Promoting polar rotation via antimony doping to enhance the pyroelectric performance of lead-free potassium sodium niobate ceramics

Abstract

Recently, lead-free pyroelectric ceramics have attracted increased attention in the context of pyroelectric infrared detector (PIRD) applications.

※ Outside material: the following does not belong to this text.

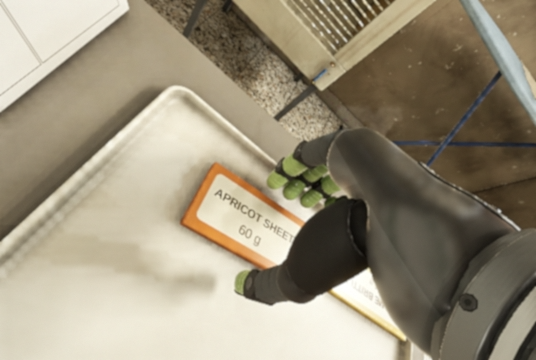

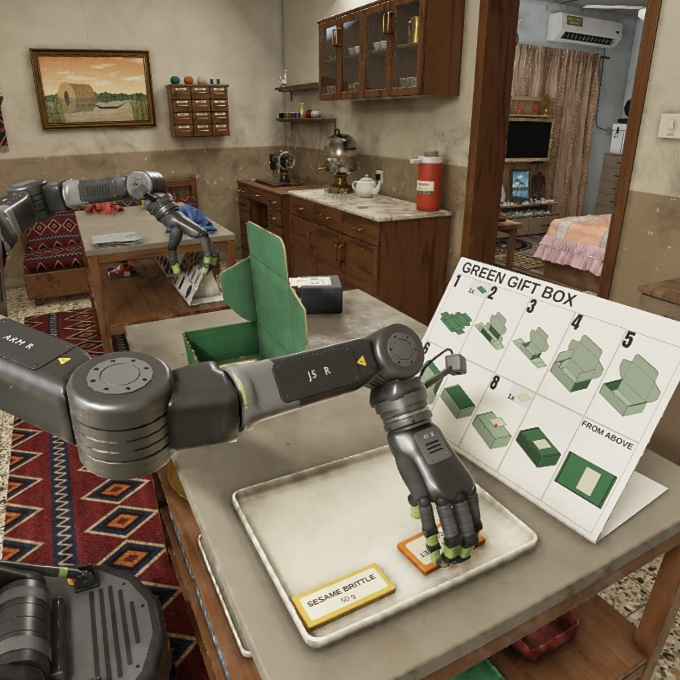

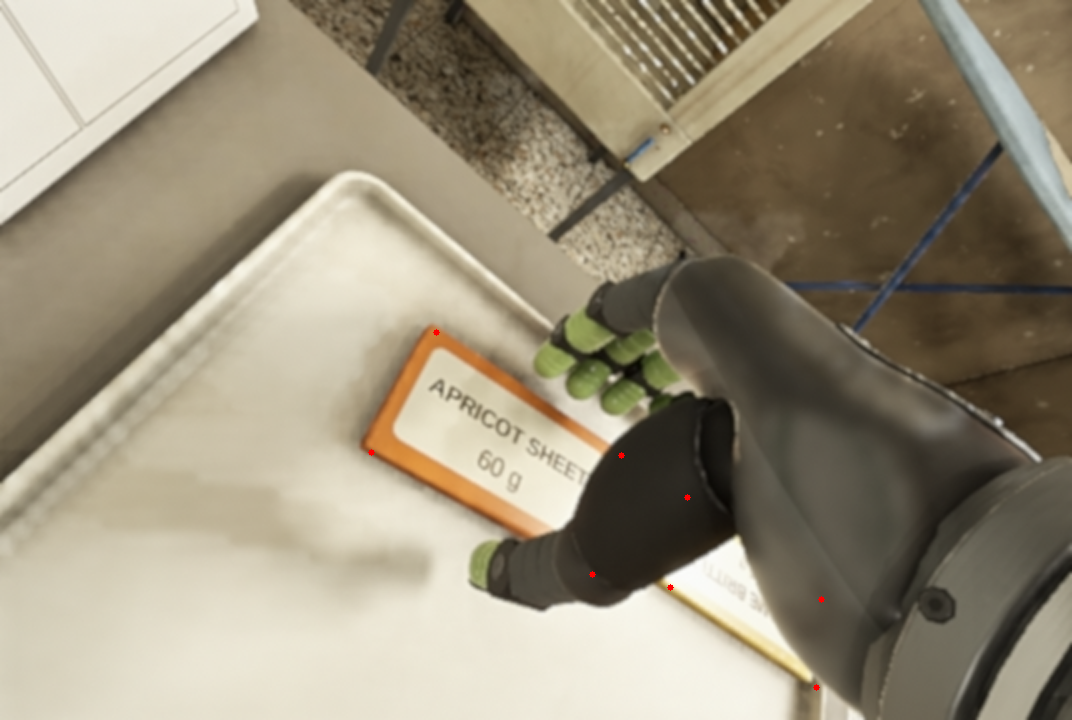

Herein, the pyroelectric performance and evolution of phase structures for 0.995(K_0.48Na_0.52)_0.95Li_0.05Nb_1−xSb_xO₃–0.005BiAl_0.6Fe_0.4O₃ (KNLN_1−xS_x–BAFO, x = 0–0.04) ceramics are explored and enhanced pyroelectric performance when x = 0.02 is obtained, with a value of 3.14 × 10⁻⁴ C m⁻² K⁻¹ (Daglish method) and a separated intrinsic value of 2.5 × 10⁻⁴ C m⁻² K⁻¹. Moreover, the relationship between microstructure evolution and electric performance is investigated with Raman and positive up negative down (PUND) measurements, demonstrating the increased polar rotation and polarization. The role of Sb doping is closely related to the phase tuning ability and promotion of polar rotation in the ceramics with increased lattice distortion. Furthermore, the reversible and irreversible contributions of pyroelectric currents are discussed via different measurements and the thermally stimulated current is determined successfully, which provides practical benefits for investigating the intrinsic pyroelectric response of KNN ceramics in the future.